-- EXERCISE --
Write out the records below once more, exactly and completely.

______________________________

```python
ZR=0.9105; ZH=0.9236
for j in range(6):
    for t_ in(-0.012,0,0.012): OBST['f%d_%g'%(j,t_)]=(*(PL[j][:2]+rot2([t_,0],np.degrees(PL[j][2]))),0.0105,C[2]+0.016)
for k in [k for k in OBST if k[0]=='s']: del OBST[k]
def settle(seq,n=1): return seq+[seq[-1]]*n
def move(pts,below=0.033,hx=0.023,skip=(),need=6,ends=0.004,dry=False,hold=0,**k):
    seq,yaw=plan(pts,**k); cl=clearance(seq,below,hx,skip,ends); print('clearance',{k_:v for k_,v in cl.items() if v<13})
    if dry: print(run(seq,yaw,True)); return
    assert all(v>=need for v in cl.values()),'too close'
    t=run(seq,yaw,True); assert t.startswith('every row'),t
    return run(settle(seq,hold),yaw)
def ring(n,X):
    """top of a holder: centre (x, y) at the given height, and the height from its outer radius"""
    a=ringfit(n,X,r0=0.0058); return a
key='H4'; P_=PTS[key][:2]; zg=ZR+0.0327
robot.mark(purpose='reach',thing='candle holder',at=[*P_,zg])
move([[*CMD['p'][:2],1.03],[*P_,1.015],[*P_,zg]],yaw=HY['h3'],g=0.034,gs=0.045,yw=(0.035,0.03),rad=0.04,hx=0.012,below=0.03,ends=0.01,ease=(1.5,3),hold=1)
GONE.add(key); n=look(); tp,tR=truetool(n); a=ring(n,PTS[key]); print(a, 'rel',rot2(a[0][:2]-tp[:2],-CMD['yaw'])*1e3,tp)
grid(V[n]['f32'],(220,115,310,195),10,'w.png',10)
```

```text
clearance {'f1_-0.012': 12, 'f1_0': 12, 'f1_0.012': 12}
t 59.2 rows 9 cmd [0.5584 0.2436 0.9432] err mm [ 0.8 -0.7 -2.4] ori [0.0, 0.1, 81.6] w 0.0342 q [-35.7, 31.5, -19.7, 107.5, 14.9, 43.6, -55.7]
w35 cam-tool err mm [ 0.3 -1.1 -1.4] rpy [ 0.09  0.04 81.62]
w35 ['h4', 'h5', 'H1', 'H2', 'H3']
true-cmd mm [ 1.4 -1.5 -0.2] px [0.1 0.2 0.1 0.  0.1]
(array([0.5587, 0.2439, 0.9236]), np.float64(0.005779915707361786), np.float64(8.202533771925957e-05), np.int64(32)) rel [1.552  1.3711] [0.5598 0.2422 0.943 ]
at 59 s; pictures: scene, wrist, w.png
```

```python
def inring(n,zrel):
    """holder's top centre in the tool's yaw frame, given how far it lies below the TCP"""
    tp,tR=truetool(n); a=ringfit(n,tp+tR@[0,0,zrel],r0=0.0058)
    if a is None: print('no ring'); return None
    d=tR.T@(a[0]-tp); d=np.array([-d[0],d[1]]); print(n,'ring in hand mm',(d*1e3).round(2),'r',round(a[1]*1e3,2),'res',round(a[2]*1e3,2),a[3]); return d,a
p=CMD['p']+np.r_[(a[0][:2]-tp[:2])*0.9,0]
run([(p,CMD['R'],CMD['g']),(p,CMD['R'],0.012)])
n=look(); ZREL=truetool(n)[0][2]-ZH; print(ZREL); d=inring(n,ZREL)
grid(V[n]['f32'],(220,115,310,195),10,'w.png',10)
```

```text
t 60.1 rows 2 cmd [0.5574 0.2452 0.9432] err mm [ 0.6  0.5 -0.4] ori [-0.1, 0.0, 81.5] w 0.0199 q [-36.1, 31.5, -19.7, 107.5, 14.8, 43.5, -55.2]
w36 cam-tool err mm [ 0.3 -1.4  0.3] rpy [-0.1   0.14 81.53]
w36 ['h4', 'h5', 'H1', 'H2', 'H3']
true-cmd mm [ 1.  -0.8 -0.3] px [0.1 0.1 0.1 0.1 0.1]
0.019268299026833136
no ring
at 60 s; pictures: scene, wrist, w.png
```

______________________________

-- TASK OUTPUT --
```python
ZR=0.9105; ZH=0.9236
for j in range(6):
    for t_ in(-0.012,0,0.012): OBST['f%d_%g'%(j,t_)]=(*(PL[j][:2]+rot2([t_,0],np.degrees(PL[j][2]))),0.0105,C[2]+0.016)
for k in [k for k in OBST if k[0]=='s']: del OBST[k]
def settle(seq,n=1): return seq+[seq[-1]]*n
def move(pts,below=0.033,hx=0.023,skip=(),need=6,ends=0.004,dry=False,hold=0,**k):
    seq,yaw=plan(pts,**k); cl=clearance(seq,below,hx,skip,ends); print('clearance',{k_:v for k_,v in cl.items() if v<13})
    if dry: print(run(seq,yaw,True)); return
    assert all(v>=need for v in cl.values()),'too close'
    t=run(seq,yaw,True); assert t.startswith('every row'),t
    return run(settle(seq,hold),yaw)
def ring(n,X):
    """top of a holder: centre (x, y) at the given height, and the height from its outer radius"""
    a=ringfit(n,X,r0=0.0058); return a
key='H4'; P_=PTS[key][:2]; zg=ZR+0.0327
robot.mark(purpose='reach',thing='candle holder',at=[*P_,zg])
move([[*CMD['p'][:2],1.03],[*P_,1.015],[*P_,zg]],yaw=HY['h3'],g=0.034,gs=0.045,yw=(0.035,0.03),rad=0.04,hx=0.012,below=0.03,ends=0.01,ease=(1.5,3),hold=1)
GONE.add(key); n=look(); tp,tR=truetool(n); a=ring(n,PTS[key]); print(a, 'rel',rot2(a[0][:2]-tp[:2],-CMD['yaw'])*1e3,tp)
grid(V[n]['f32'],(220,115,310,195),10,'w.png',10)
```

```text
clearance {'f1_-0.012': 12, 'f1_0': 12, 'f1_0.012': 12}
t 59.2 rows 9 cmd [0.5584 0.2436 0.9432] err mm [ 0.8 -0.7 -2.4] ori [0.0, 0.1, 81.6] w 0.0342 q [-35.7, 31.5, -19.7, 107.5, 14.9, 43.6, -55.7]
w35 cam-tool err mm [ 0.3 -1.1 -1.4] rpy [ 0.09  0.04 81.62]
w35 ['h4', 'h5', 'H1', 'H2', 'H3']
true-cmd mm [ 1.4 -1.5 -0.2] px [0.1 0.2 0.1 0.  0.1]
(array([0.5587, 0.2439, 0.9236]), np.float64(0.005779915707361786), np.float64(8.202533771925957e-05), np.int64(32)) rel [1.552  1.3711] [0.5598 0.2422 0.943 ]
at 59 s; pictures: scene, wrist, w.png
```

```python
def inring(n,zrel):
    """holder's top centre in the tool's yaw frame, given how far it lies below the TCP"""
    tp,tR=truetool(n); a=ringfit(n,tp+tR@[0,0,zrel],r0=0.0058)
    if a is None: print('no ring'); return None
    d=tR.T@(a[0]-tp); d=np.array([-d[0],d[1]]); print(n,'ring in hand mm',(d*1e3).round(2),'r',round(a[1]*1e3,2),'res',round(a[2]*1e3,2),a[3]); return d,a
p=CMD['p']+np.r_[(a[0][:2]-tp[:2])*0.9,0]
run([(p,CMD['R'],CMD['g']),(p,CMD['R'],0.012)])
n=look(); ZREL=truetool(n)[0][2]-ZH; print(ZREL); d=inring(n,ZREL)
grid(V[n]['f32'],(220,115,310,195),10,'w.png',10)
```

```text
t 60.1 rows 2 cmd [0.5574 0.2452 0.9432] err mm [ 0.6  0.5 -0.4] ori [-0.1, 0.0, 81.5] w 0.0199 q [-36.1, 31.5, -19.7, 107.5, 14.8, 43.5, -55.2]
w36 cam-tool err mm [ 0.3 -1.4  0.3] rpy [-0.1   0.14 81.53]
w36 ['h4', 'h5', 'H1', 'H2', 'H3']
true-cmd mm [ 1.  -0.8 -0.3] px [0.1 0.1 0.1 0.1 0.1]
0.019268299026833136
no ring
at 60 s; pictures: scene, wrist, w.png
```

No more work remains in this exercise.